Докурив сигарету, я вошёл в одряхлевшую избёнку деда Етора: дверь в неё была косо распахнута. У окна сидела бабка Лёня - Ленюшка, как называла ее бабушка. Она пряла, забирая щипками из пука шерсть, а другой рукой накручивала пряжу на веретено. Я поздоровался. Она бросила прясть, медленно повернулась на табуретке всем телом, охудавшим и слабым. Голова Ленюшки в белом платке тряслась частыми кивками, То же было и с пра­вой рукой, как только оторвали её от дела.

- Что-то не признаю тебя, милай. Издалёка, чай? - Она указа­ла глазами на чемодан.

Я сказал, кто я.

- Люсин, значит, младшенький. Он ты какой стал. - И глаза её наполнились слезами. - А Настена, что ж домой не собирается помирать?

- Бабушка десять лет как умерла.

Глаза Лёнюшки опять замутились, она тронула их уголком платка.

- А мы вот зажились со стариком. Царствие ей небесное. - Лёнюшка перекрестилась.

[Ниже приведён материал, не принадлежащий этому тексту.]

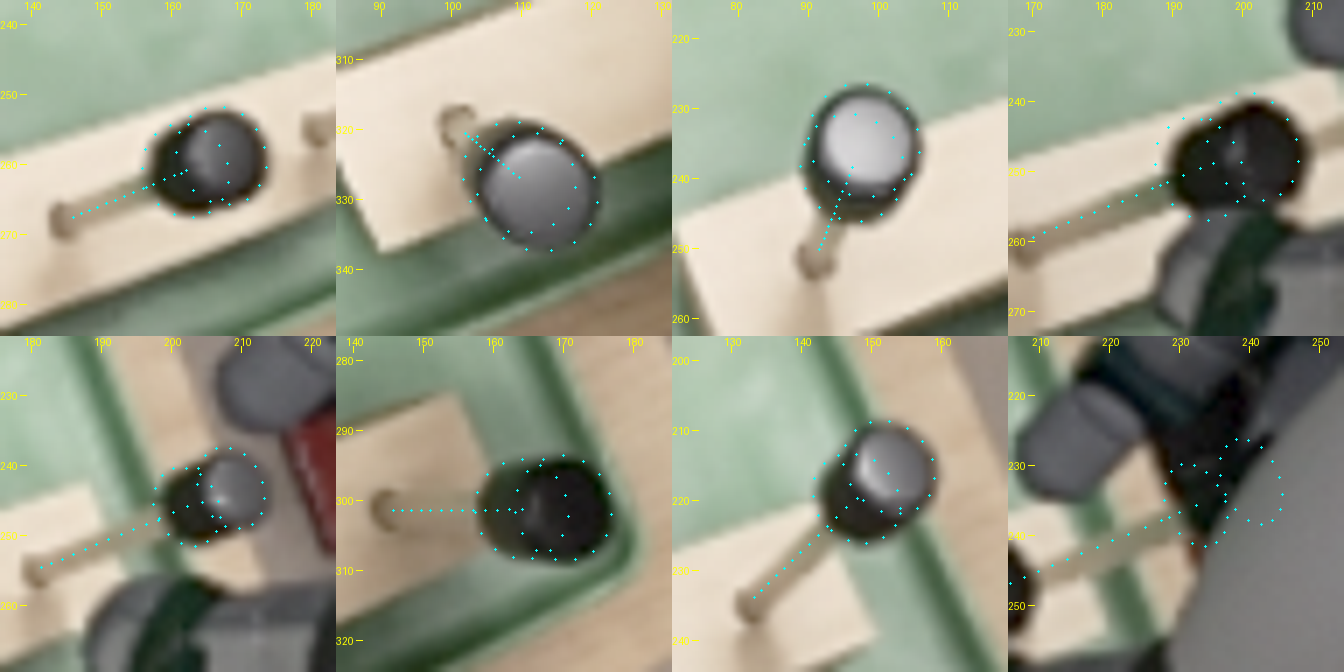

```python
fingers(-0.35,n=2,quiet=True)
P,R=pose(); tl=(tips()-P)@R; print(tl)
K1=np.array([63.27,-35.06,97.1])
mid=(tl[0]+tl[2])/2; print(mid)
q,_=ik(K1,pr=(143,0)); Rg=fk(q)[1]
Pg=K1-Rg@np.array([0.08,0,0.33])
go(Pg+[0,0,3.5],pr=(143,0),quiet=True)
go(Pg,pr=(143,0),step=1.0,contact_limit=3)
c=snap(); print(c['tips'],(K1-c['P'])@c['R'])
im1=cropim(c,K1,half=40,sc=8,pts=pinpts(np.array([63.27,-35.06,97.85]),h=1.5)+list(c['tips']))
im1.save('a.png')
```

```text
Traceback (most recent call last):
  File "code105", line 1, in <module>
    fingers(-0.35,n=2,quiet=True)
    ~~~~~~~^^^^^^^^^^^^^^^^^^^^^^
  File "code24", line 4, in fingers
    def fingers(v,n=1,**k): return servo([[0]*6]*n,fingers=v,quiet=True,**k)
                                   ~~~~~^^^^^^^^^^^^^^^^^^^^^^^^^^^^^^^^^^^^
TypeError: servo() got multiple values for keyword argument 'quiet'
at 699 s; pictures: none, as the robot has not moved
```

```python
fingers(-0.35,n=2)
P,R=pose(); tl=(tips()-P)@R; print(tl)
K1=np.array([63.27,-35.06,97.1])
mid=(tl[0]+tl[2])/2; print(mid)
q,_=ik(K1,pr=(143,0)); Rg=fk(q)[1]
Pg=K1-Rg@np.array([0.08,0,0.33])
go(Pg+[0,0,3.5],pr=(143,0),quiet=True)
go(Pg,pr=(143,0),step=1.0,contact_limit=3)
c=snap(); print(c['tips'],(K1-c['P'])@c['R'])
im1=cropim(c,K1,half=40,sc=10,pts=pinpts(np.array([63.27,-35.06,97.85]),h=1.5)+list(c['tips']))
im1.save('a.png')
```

Я рассказал про родителей, дядек и тёток. Она тоже поведала главные деревенские новости за двадцать лет. Большинство имён я не помнил, но старался быть внимательшм, запоминать для мамы. Для себя узнал только, что Колька Лисаев отбывал десять лет за убийство да и сгинул где-то. Евдокия умерла, не дожив месяца до пятидесяти: сказались Колькины побои. Юрка Безрукий в здравии, "какого ему чёрта сделатся"...

Вернулся дед Егор. Его я помнил лучше, поэтому его немощь больнее отозвалась во мне. Годы крепко пригнули к земле прежде прямую сильную спину, рука окостеневшая в изгибе тоже мелко тряс­лась у груди. Он перехватил этот мой сочувственный взгляд на руку, мелькнул огоньком в глазах, сказал с прежней весёлостью:

- А мы вот с бабушкой в струнном оркестре играем: она на гитаре, а я на балалайке. - Грустнее добавил. - Переходный у нас возраст – с этого света – на тот.

... На обратном пути в поезде я думал о родине. Думал, что вот не станет деда Егора - и последний, самый тоненький коре­шок, связывающий меня с землёй дедов, оборвётся, еще думал о том, что родина - это сначала люди, судьбы, а только потом - уголок земли. Думал и о тех, кто мечтал о ро­дине на чужбине, без надежды мечтал.